МИ на мой вопрос ответила, что ей сейчас хочется написать как можно больше, ведь неизвестно, что ее ждет в Москве и разрешат ли печататься. Тут зевавший Мур встрепенулся и заявил: «Что вы, мама, вы всегда не верите, все будет отлично». МИ, не обращая внимания на сына, повторила свою давнишнюю фразу: «Писателю там лучше, где ему меньше всего мешают писать, то есть дышать».

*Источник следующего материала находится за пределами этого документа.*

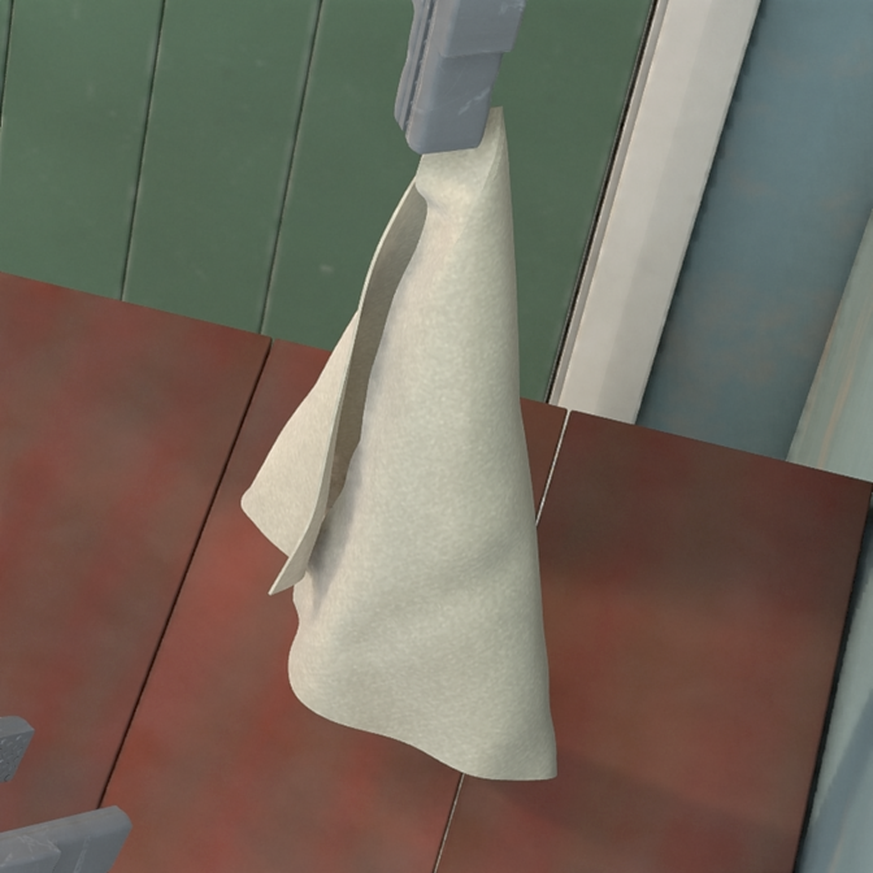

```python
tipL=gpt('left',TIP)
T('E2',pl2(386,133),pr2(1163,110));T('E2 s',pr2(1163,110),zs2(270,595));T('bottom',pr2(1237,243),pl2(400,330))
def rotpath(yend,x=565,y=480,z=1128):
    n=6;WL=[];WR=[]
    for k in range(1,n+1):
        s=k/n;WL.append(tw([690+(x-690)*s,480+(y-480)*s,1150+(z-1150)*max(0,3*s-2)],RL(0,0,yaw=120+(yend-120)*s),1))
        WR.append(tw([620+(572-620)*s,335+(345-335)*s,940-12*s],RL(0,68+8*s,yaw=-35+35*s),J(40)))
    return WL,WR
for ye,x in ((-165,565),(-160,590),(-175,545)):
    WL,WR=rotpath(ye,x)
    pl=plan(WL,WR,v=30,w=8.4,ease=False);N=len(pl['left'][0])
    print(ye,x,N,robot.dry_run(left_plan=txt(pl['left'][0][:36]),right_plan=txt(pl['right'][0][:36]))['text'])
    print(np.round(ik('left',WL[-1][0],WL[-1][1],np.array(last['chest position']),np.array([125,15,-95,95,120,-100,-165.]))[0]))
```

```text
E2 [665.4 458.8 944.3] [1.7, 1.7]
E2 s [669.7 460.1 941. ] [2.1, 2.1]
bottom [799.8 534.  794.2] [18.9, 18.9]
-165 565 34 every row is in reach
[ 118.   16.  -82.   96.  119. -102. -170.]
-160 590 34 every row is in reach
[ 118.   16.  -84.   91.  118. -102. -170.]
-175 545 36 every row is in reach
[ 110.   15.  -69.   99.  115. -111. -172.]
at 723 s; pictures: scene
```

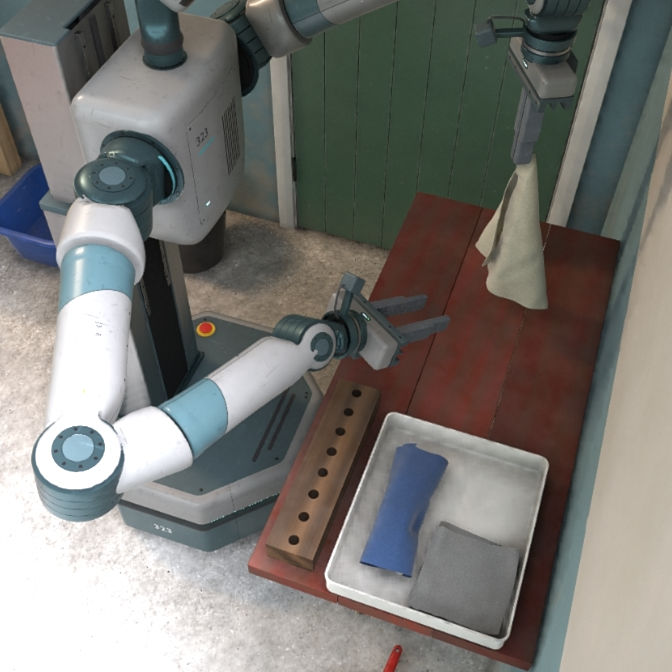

МИ долго говорила о судьбе рукописей, которые она хотела оставить — помимо уже отосланных в Амстердам, «Лебединый стан», «Перекоп», вторую часть «Повести о Сонечке» и еще кое-что она собиралась отправить Елизавете Эдуардовне Малер, профессору русской литературы в Базеле, и спросила, может ли оставить один пакет для меня у Тукалевских, ее соседей по отелю. [42]
42
Все эти рукописи хранятся в архивном отделе Базельской университетской библиотеки, Е. Э. Малер скончалась в Базеле в 1970 году, 88 лет от роду. Из-за моего отъезда из Парижа пакет с материалами я получил от Тамары Тукалевской (ныне покойной) уже после войны. Среди них была «История одного посвящения», поэма памяти Волошина и черновые тетради с вариантами и первоначальным текстом статьи о Маяковском и Пастернаке, напечатанной в «Новом граде» (1933), и другими набросками и письмами. — Примеч автора.